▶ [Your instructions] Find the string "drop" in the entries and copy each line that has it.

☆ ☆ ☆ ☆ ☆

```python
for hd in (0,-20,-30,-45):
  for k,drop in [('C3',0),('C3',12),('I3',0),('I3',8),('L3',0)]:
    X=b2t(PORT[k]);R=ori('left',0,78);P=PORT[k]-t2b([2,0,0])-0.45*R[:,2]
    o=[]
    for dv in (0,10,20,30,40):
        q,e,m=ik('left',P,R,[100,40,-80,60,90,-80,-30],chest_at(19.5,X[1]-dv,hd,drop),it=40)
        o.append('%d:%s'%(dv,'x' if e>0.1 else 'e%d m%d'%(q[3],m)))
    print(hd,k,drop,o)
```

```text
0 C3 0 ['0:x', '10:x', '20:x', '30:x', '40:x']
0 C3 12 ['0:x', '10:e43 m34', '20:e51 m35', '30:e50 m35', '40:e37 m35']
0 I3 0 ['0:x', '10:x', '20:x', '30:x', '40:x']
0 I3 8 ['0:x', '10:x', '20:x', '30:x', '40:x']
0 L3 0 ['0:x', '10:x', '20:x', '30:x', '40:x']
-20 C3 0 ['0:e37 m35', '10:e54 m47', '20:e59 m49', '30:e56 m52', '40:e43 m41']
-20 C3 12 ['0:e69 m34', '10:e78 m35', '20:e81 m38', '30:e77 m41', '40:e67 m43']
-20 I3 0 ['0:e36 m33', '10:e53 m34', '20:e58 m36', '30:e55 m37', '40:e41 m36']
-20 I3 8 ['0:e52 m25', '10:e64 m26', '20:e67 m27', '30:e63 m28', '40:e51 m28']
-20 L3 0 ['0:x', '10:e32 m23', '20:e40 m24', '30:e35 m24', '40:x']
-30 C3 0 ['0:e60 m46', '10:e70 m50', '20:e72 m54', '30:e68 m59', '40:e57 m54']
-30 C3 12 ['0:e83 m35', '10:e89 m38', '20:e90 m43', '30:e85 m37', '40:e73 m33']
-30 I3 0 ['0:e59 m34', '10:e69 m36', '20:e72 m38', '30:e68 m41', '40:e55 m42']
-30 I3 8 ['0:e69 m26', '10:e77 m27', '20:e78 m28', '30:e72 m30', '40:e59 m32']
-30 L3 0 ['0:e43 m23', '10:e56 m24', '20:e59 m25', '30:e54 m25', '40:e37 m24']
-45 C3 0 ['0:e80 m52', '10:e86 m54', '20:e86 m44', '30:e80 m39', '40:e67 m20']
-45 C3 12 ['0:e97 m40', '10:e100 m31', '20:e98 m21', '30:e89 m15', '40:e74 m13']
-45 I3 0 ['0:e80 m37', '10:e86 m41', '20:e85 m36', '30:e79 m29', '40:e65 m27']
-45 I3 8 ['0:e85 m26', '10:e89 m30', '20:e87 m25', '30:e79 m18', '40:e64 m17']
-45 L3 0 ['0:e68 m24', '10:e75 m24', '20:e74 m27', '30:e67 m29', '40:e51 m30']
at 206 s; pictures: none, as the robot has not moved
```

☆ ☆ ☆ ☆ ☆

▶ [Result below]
  for k,drop in [('C3',0),('C3',12),('I3',0),('I3',8),('L3',0)]:
        q,e,m=ik('left',P,R,[100,40,-80,60,90,-80,-30],chest_at(19.5,X[1]-dv,hd,drop),it=40)
    print(hd,k,drop,o)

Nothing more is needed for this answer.